Y LOS ESPÍRITUS DE LA TARDE

Premio Lazarillo 1984

A mis padres y al recuerdo,
siempre vivo, de Rafael,
mi hermano

1. Mi abuelo

De poniente sopló el viento el último día de marzo; yo lo había oído durante toda la noche entrar y salir en las casas vacías, hundiendo un poco más las viejas techumbres derruidas. Era un mal viento aquél, como suelen serlo todos los de poniente. A mí se me figuraba que tenía alguna causa de enojo con nosotros, que había venido a tomarse venganza… y no podía dejar de inquietarme:

—Este viento viene por algo, abuelo…

Mi abuelo se reía:

—Eso ya me lo tienes dicho muchas veces.

—Pero ahora es distinto, ¿no oye usted con qué furia sopla?

—Siempre que se alza el viento de poniente tú sales con la misma cantinela, Miguel. Anda, vete a dormir y no te inquietes tanto, que no hay motivo suficiente para ello.

Pero sí que lo hubo, porque aquél fue un mal viento y vino a mudar mi vida por completo.

Por la mañana aún seguía soplando, aunque ya con menores fuerzas. Observé que la techumbre de mi casa permanecía entera y que tampoco la casa de la Rosa había sufrido daño. La Rosa era mi amiga y, con sus padres, fue la última persona que se nos marchó del pueblo, aún no se cumplía un año; partiendo ellos, mi abuelo y yo nos quedamos solos en Carcueña. También seguían enteros los tejados de aquellas dos casas que nos eran vecinas, la una por la izquierda y la otra por la derecha.
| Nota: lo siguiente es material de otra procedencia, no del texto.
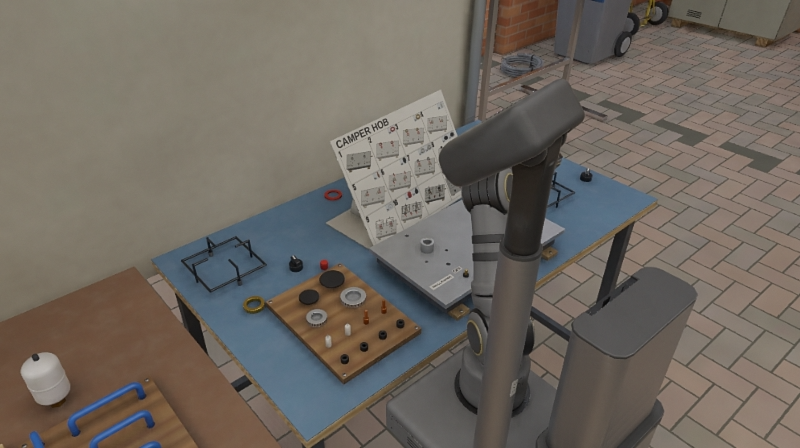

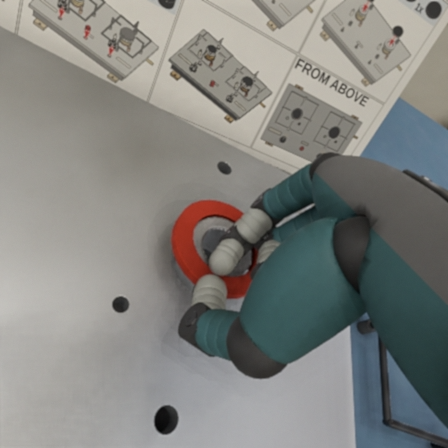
Nos ocupábamos de mantenerlas alzadas porque ambas nos servían de guarda; en lo que respecta a la casa de la Rosa, también le dábamos cuido; y era porque decía mi abuelo que el señor Matías y la señora Eusebia, sus padres, eran gentes calmadas y no habrían de resistir durante mucho tiempo aquel desasosiego de prisas y ruidos que solía ser la capital, de modo que tenía por seguro que se volverían pronto al pueblo, quizás con el canto del cuco… o quizás por las fiestas de mayo…

En la Rosa pensaba yo aquella mañana cuando oí los ladridos de Canelo pueblo abajo; viniendo el Canelo, mi abuelo estaría ya cerca, que aquel perro nunca se separaba de él, como la Lirio nunca se apartaba de mí.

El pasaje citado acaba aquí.